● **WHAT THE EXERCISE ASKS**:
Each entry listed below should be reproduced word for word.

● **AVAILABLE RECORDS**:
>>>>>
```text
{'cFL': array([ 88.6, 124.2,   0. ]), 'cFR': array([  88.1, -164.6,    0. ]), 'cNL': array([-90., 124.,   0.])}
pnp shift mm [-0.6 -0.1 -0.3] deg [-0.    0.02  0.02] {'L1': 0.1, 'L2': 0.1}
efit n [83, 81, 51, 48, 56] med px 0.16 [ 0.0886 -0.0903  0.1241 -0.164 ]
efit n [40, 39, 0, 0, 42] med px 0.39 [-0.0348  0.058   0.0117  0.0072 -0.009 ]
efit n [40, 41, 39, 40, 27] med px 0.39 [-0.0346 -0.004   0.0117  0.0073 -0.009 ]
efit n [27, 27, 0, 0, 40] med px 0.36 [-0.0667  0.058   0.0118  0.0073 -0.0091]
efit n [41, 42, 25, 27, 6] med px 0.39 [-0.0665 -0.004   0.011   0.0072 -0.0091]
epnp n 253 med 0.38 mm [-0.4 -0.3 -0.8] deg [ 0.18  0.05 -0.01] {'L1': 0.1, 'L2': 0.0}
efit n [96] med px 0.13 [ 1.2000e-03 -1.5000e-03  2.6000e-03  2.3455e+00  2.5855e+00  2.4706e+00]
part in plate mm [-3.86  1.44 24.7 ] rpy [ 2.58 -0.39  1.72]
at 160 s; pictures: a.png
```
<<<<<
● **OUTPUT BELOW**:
```text
{'cFL': array([ 88.6, 124.2,   0. ]), 'cFR': array([  88.1, -164.6,    0. ]), 'cNL': array([-90., 124.,   0.])}
pnp shift mm [-0.6 -0.1 -0.3] deg [-0.    0.02  0.02] {'L1': 0.1, 'L2': 0.1}
efit n [83, 81, 51, 48, 56] med px 0.16 [ 0.0886 -0.0903  0.1241 -0.164 ]
efit n [40, 39, 0, 0, 42] med px 0.39 [-0.0348  0.058   0.0117  0.0072 -0.009 ]
efit n [40, 41, 39, 40, 27] med px 0.39 [-0.0346 -0.004   0.0117  0.0073 -0.009 ]
efit n [27, 27, 0, 0, 40] med px 0.36 [-0.0667  0.058   0.0118  0.0073 -0.0091]
efit n [41, 42, 25, 27, 6] med px 0.39 [-0.0665 -0.004   0.011   0.0072 -0.0091]
epnp n 253 med 0.38 mm [-0.4 -0.3 -0.8] deg [ 0.18  0.05 -0.01] {'L1': 0.1, 'L2': 0.0}
efit n [96] med px 0.13 [ 1.2000e-03 -1.5000e-03  2.6000e-03  2.3455e+00  2.5855e+00  2.4706e+00]
part in plate mm [-3.86  1.44 24.7 ] rpy [ 2.58 -0.39  1.72]
at 160 s; pictures: a.png
```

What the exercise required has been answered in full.